If you like remote, wild, pristine places, consider a vacation to Big Bend and Guadalupe National Parks. Unknown to most East Coasters and many Mid Westerners, these two parks sit in remote opposite corners of the desert terrain of West Texas. Although less than a day's drive from the major cities of Dallas and Houston, the entry point for a fly/drive vacation is El Paso. Much smaller in size than the big cities of East and Central Texas, El Paso is easy to navigate, very Texan, and worth an overnight stop if your itinerary permits. There are several museums, a compact downtown area, and lots of restaurants offering great Tex Mex and Bar B Q chow. Ciudad Juarez is the companion Mexican border town. Unlike other border towns I have visited with my kids, (Nogales, Tijuana), I cannot say that this is one of my favorites. There is little shopping or sightseeing; it appeared people crossed the border only for commercial reasons.

Guadalupe National Park is an easy 2 ½ hour drive from El Paso. This is one of the most remote parks in the U.S. There are no overnight or concessionary facilities within the park, only a few ranger stations. There is also no park entry fee! The park "closes" (entry gates are closed) at 4:30 in winter, later in summer. The closest place to stay is Whites City, New Mexico, an adorable little one-street town about 45 minutes north of the park. As we strolled down the street after nightfall, admiring the Western sunset, a herd of big-eared deer came down from the hills and scampered through town. Whites City is also the jumping off point for Carlsbad Caverns, a major tourist attraction only minutes away. During certain months of the year you can view one of nature's great spectacles at Carlsbad: The twilight flight of millions of bats as they emerge from their caves to seek food for the night.

For our one-day visit to Guadalupe we chose the full day in and out hike of McKittrick Canyon. The first ten minutes was spent bracing ourselves against the biting December winter winds rushing down from the hills of the canyon, and then as we emerged into the protective canyon, we were greeted by a light snowfall. Two hours later we were stripping off parkas, hats, and gloves as the Southwest sun began warming our bodies. The contrast of desert cacti and snow was a photographer's delight. Weaving in and out of the trail is a desert stream with lush foliage on its banks.
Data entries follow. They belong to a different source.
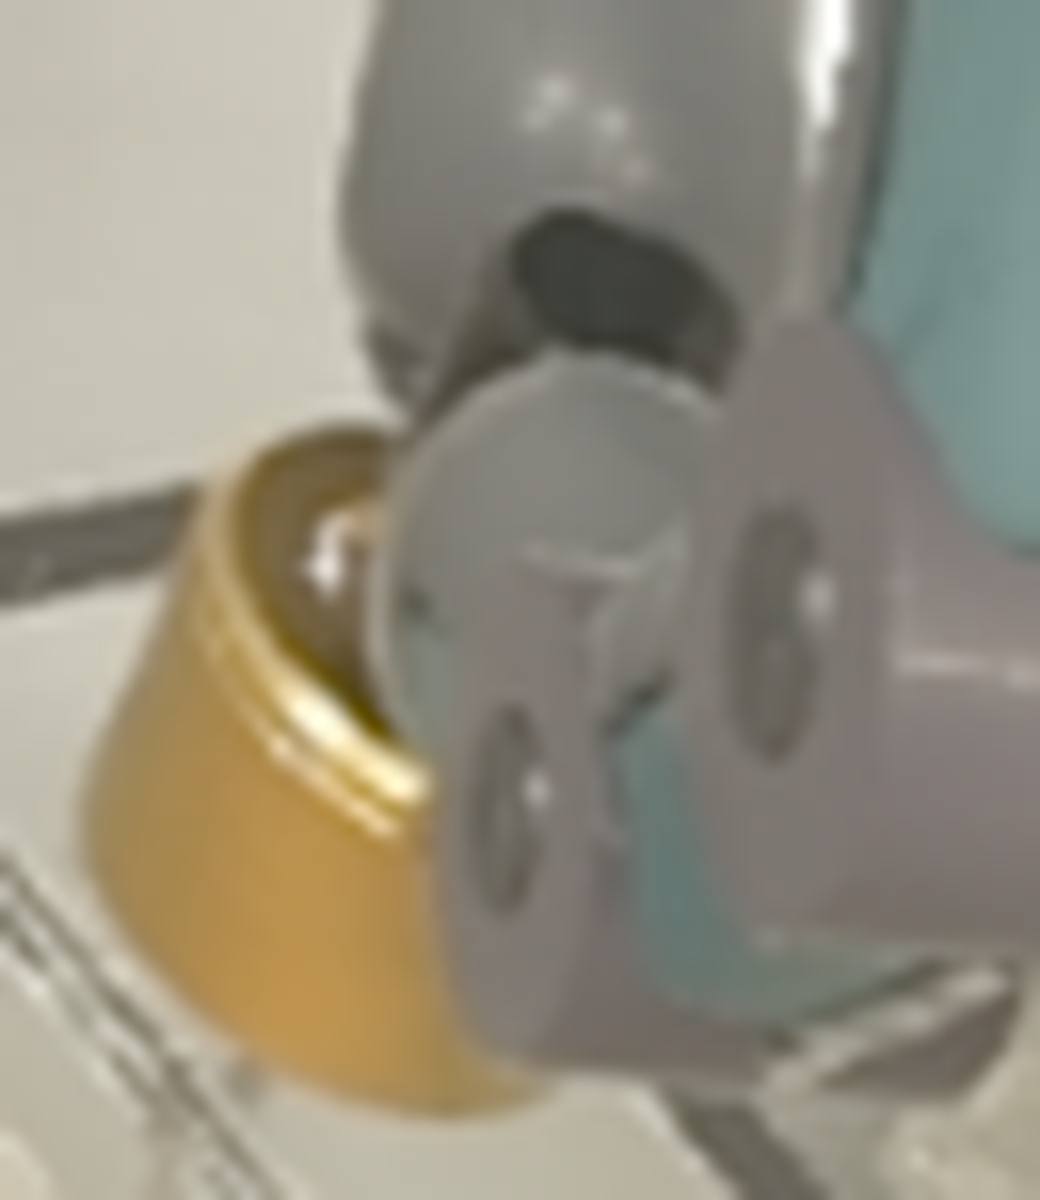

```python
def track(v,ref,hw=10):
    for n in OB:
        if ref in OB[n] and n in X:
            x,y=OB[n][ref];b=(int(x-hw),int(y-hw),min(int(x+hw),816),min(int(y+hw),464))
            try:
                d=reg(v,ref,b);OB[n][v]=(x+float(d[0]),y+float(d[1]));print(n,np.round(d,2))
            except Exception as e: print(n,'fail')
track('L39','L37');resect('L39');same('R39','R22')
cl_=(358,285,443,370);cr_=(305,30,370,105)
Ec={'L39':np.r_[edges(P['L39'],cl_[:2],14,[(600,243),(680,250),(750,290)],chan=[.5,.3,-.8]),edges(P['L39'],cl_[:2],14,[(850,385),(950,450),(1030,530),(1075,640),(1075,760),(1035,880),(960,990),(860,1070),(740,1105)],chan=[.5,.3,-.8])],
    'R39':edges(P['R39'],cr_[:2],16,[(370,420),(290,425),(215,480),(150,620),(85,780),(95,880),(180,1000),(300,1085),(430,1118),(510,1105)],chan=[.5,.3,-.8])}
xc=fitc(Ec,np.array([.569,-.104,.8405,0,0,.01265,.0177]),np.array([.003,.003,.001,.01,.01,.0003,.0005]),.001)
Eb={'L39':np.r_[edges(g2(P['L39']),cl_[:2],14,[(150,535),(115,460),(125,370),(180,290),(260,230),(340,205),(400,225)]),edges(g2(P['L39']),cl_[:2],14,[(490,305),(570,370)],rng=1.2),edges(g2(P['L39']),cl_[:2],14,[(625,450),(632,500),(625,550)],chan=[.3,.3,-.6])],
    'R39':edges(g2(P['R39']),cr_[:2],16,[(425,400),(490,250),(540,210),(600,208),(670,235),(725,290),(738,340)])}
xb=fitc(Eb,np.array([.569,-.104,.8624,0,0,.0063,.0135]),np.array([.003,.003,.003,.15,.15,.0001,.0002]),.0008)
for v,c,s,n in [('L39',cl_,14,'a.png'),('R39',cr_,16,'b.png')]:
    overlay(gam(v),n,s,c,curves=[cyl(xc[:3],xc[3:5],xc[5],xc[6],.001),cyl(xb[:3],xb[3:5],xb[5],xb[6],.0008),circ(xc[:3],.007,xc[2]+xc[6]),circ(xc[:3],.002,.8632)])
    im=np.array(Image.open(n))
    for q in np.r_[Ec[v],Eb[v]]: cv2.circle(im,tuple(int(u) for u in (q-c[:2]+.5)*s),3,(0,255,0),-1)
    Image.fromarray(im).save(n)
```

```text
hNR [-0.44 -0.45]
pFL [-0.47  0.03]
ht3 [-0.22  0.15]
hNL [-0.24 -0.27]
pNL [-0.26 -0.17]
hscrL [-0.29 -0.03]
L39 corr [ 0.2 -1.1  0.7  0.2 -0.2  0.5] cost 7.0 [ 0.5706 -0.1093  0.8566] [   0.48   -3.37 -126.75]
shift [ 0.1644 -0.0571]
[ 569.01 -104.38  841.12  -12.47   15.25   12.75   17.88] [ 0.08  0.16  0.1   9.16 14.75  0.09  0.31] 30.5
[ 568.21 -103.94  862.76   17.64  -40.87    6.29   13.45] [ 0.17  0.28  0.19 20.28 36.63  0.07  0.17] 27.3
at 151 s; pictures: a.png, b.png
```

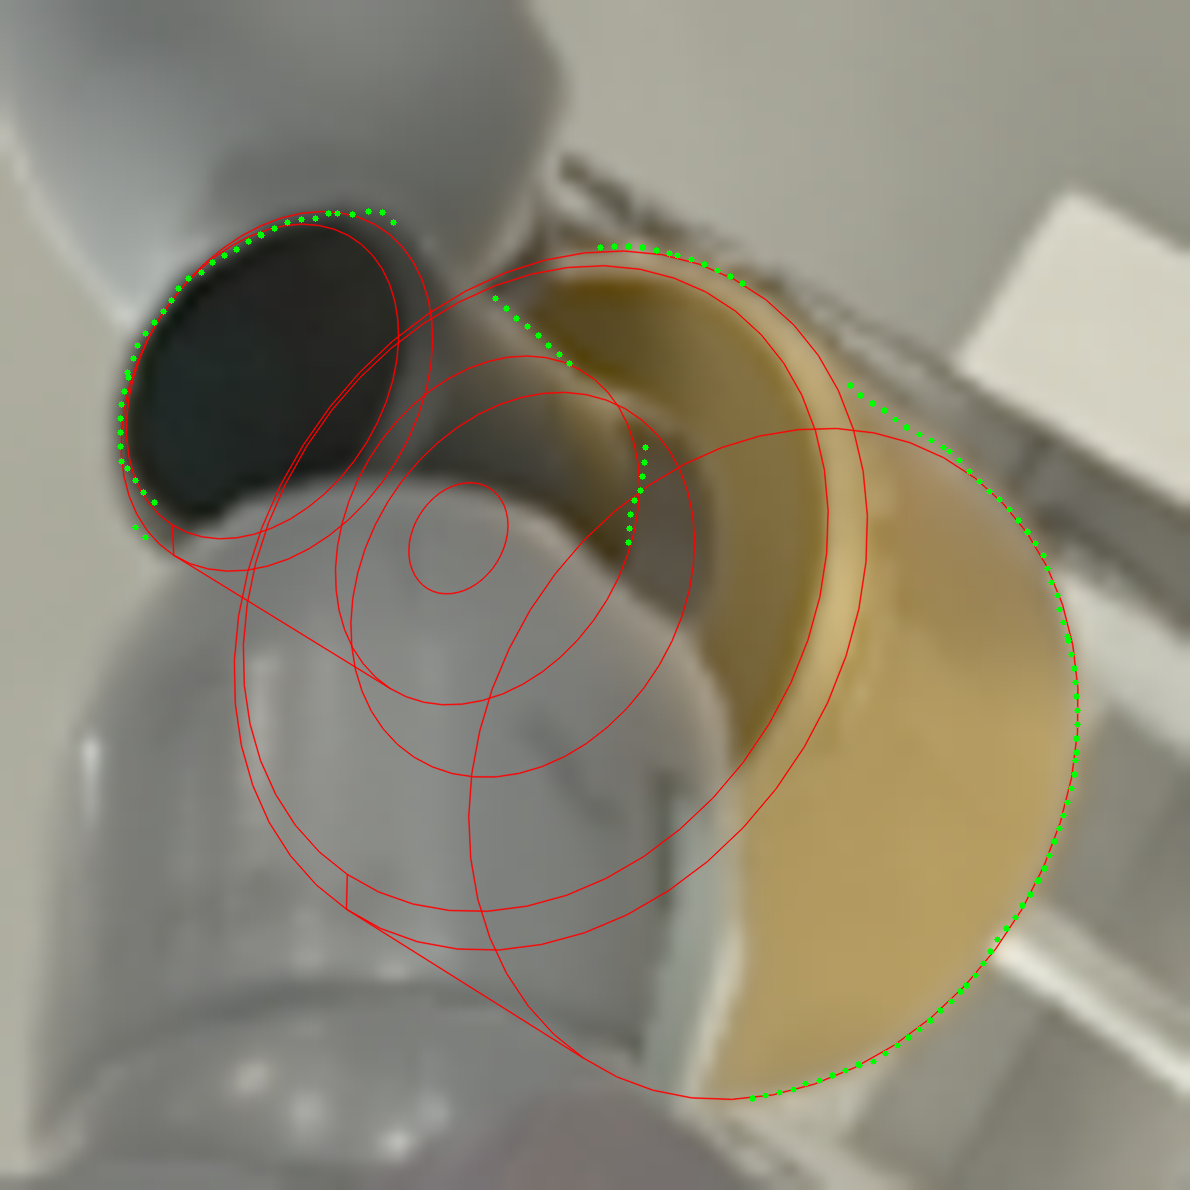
We even discovered rainbow trout swimming in the stream, enjoying their little piece of paradise. Guadalupe is not for everyone. Its beauty is stark and subtle, unlike the knock-your-socks-off scenery of Glacier or Zion National Park. And there are no roads through the park; you have to hike in. But for those who enjoy this type of park, the experience is very rewarding and peaceful.

Next on the agenda was Big Bend National Park, located on the bend of the Rio Grande, hence its name. There is one lodge within the park, the Chisos Mountain Lodge, which are motel units at $100 a night but you are paying for location. You can also find more moderate priced accommodations in the town of Study Butte, right outside the west entrance to the park. If you are interested in horseback riding, try the Terlingua Ranch Resort, about 45 minutes north of Study Butte, which offers basic, clean, neat accommodations for about $40-$45 a night.
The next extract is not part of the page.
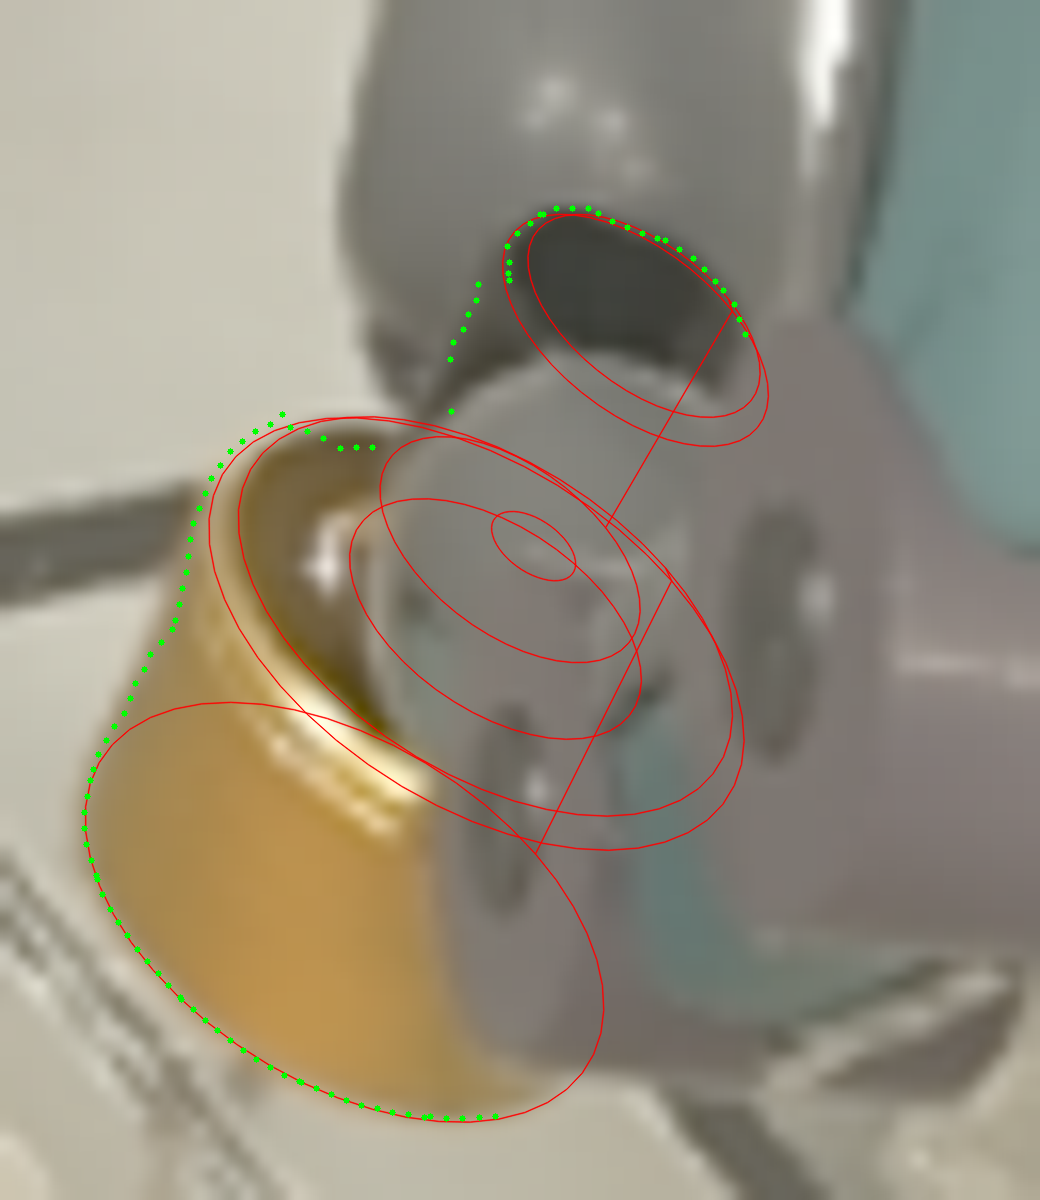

Big Bend National Park is huge. Several roads crisscross the park and trails branch out from the roads. If you are spending a couple of days or more in the park, I recommend doing a sampling of short (1/2 hour) to medium hikes (2-3 hours) in the park to experience the range of scenery and wildlife. The rangers can help you plan an itinerary that covers the various locales. On one late afternoon hike, we walked next to a group of javelinas munching on prickly pear cacti. Javelinas are unusual looking animals, native to West Texas, that are best described as skinny, dark-colored, furry creatures with oversize pig-like heads, but they are not pigs.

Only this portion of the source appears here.